Cyberception defines an important aspect of the new human being whose emergence is further accelerated by our advances in genetic engineering and post-biological modelling. The originating of a life, biological conception, should now also be called post-biological cyberception, since the decision to initiate and process the birth of children is shifting from the so-called imperatives and constraints of “nature” to the will and desire of individuals, in consort with new technologies and regardless of their age or sexual performance.

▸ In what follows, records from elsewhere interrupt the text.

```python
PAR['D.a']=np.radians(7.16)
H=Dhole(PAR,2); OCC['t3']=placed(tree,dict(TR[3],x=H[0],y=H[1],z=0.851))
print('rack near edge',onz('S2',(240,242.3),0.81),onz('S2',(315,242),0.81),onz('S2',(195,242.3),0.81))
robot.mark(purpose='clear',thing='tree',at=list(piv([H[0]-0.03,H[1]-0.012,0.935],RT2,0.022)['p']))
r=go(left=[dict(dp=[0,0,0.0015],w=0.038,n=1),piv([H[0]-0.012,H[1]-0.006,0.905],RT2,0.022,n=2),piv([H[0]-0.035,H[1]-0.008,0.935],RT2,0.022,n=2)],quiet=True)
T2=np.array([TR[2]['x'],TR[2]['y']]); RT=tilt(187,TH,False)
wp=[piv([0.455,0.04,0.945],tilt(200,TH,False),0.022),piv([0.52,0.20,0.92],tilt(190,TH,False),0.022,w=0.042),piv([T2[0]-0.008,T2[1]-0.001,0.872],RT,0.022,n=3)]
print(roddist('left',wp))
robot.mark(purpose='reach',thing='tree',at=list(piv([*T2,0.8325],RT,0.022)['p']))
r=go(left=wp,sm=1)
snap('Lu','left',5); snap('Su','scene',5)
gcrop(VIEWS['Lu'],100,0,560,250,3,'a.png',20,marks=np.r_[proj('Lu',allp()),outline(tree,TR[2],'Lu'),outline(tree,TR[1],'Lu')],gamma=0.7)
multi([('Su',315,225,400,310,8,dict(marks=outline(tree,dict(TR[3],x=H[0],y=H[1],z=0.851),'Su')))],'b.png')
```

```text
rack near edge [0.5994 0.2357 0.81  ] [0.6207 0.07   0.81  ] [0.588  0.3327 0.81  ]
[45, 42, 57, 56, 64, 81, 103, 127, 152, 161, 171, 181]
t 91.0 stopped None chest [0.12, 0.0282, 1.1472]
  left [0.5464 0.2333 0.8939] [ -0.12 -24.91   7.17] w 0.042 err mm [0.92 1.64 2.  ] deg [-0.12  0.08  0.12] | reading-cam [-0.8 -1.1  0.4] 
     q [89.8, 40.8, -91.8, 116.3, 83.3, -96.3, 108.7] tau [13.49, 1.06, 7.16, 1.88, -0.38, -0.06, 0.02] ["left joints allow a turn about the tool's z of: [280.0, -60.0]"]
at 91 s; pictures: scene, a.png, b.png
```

We are at the dawn, not just of a new body, but of a new consciousness, which in turn will demand a wholly new environment, massive urban transformation, a reconsideration of every aspect of the zones of living. Cyberception impels us to a redefinition of how we live together and where we live together. In this process, we must start to re-evaluate the material matrix and cultural instrument of society that we have for so long taken for granted: the city.